Deir Yassin Remembered

Massacre remembered
Sunday, May 4, 2003


For Palestinians whose parents were forced to flee their villages as the state of Israel was created in 1948, Deir Yassin is a name they have known all their lives.

Early on the morning of April 9, 1948, two groups of Jewish fighters attacked the village, killing more than 100 of its 700 inhabitants. Families were lined up against walls and shot; women were beaten and raped.

Abbas Hamideh's father, who was 12 and lived in Deir Yassin at the time, lost 34 members of his immediate family that day. Hamideh, who lives in Yonkers, was one of about 50 Palestinians who commemorated the massacre at Toros Restaurant in Clifton Saturday.

"I think it's the single most important piece of 20th-century Palestinian history. It's something that virtually 100 percent of Palestinians know about," said Daniel McGowan, executive director of the parent organization, Deir Yassin Remembered, and a professor of economics at Hobart and William Smith Colleges in Geneva, N.Y.
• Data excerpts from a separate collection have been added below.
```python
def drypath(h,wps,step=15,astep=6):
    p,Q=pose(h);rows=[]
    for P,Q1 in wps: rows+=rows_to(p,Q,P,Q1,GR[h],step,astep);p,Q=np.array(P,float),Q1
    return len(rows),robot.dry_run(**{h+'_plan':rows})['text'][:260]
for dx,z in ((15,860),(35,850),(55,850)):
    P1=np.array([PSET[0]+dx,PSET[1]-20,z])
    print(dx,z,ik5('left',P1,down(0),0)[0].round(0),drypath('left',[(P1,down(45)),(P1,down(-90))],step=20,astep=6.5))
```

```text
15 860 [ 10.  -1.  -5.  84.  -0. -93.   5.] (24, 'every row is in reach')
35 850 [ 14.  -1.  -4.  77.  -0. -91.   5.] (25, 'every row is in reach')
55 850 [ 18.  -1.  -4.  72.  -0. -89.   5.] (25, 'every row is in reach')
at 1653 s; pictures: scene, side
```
The destruction of Deir Yassin marked the beginning of the depopulation of some 400 Arab villages and the exile of more than 700,000 Palestinians from their lands to make room for Jews fleeing Eastern Europe after World War II. For many it is a symbol of the price Palestinians paid in the formation of the Israeli state.
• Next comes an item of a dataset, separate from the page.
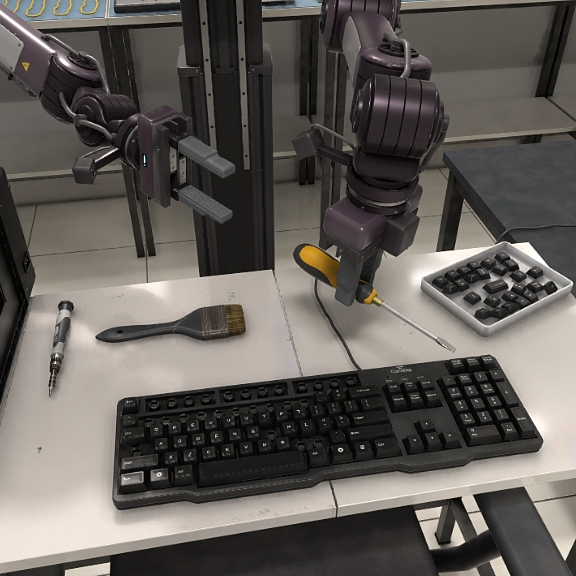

Yet few markers exist to memorialize the village and the people who died there. Though the site rests in what is now western Jerusalem, within sight of the Holocaust memorial Yad Vashem, no commemorative markers exist for Deir Yassin. The sturdy limestone buildings that once comprised the tiny village now house a mental hospital, McGowan said.
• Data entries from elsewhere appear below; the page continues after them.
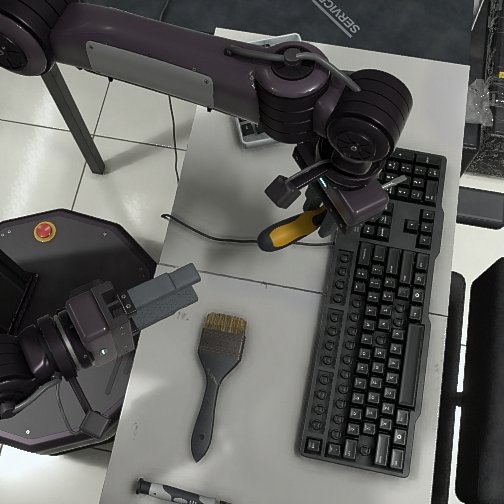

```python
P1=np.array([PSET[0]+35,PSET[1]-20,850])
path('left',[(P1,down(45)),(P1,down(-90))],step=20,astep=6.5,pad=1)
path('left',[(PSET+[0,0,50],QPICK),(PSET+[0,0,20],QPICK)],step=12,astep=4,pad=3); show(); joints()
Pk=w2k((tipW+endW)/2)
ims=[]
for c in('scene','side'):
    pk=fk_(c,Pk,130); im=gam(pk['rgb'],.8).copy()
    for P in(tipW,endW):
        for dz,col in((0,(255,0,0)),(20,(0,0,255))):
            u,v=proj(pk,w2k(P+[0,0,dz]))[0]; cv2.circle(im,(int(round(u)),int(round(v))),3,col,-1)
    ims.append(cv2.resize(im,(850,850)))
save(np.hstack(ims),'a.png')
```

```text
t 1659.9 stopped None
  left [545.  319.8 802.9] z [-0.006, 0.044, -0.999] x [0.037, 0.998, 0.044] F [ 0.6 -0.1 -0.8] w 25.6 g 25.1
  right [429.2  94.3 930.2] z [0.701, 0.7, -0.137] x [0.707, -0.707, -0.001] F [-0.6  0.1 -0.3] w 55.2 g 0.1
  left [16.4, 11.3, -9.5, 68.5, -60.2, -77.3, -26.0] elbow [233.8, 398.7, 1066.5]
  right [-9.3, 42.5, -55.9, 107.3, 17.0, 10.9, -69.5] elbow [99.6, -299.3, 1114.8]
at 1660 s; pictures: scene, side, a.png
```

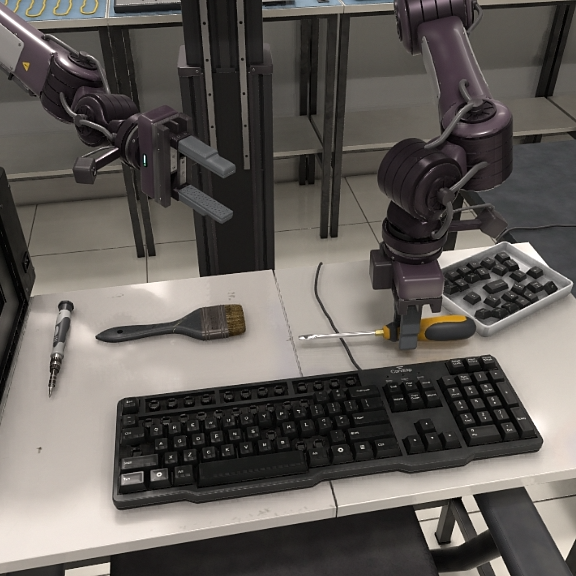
Led by Summer Sharaf of North Brunswick, who is working to create a New Jersey chapter of the nonprofit group Deir Yassin Remembered, the dinner was a fund-raiser for a Deir Yassin memorial in South Paterson, home to one of the largest Palestinian populations in the United States.

Sharaf said she recently sent a proposal to Paterson Mayor Jose "Joey" Torres about asking that a Deir Yassin memorial site be allowed in Paterson, and is awaiting a response.

The commemoration at the restaurant on Hazel Street in Clifton, bordering the heavily Arab neighborhood of South Paterson, was one of 30 to take place this year. Representatives of local Arab-American organizations were among the 50 attendees, who dined on platters of eggplant and hummus appetizers and chicken and lamb kebabs. Pipecleaners of red, white, black and green, the colors of the Palestinian flag, were twisted into a muted decoration at each place setting.

Wayne residents Dr. Saleh Khaddash and his wife, Duha, also a doctor, attended with their sons.

Now that 55 years have passed since his parents were forced to leave their village, Saleh Khaddash said it's time for a permanent memorial.

"It's very important. For us, we know the thing. But for our kids ... it's important we keep it in their minds what's Deir Yassin."

Normal Finklestein, DePaul University professor of political science and a son of Holocaust survivors who also spoke at the dinner, said, "I think there's a valuing to honoring the dead. I don't think anyone's suffering should be forgotten or in vain. It's not a dead issue. The fundamental injustice has not been acknowledged."

As for Hamideh's father, he survived Deir Yassin, "but he couldn't survive the second intifadah," his son said.

The elder Hamideh died at an Israeli checkpoint near Ramallah on the way to the hospital for kidney dialysis in February 2001.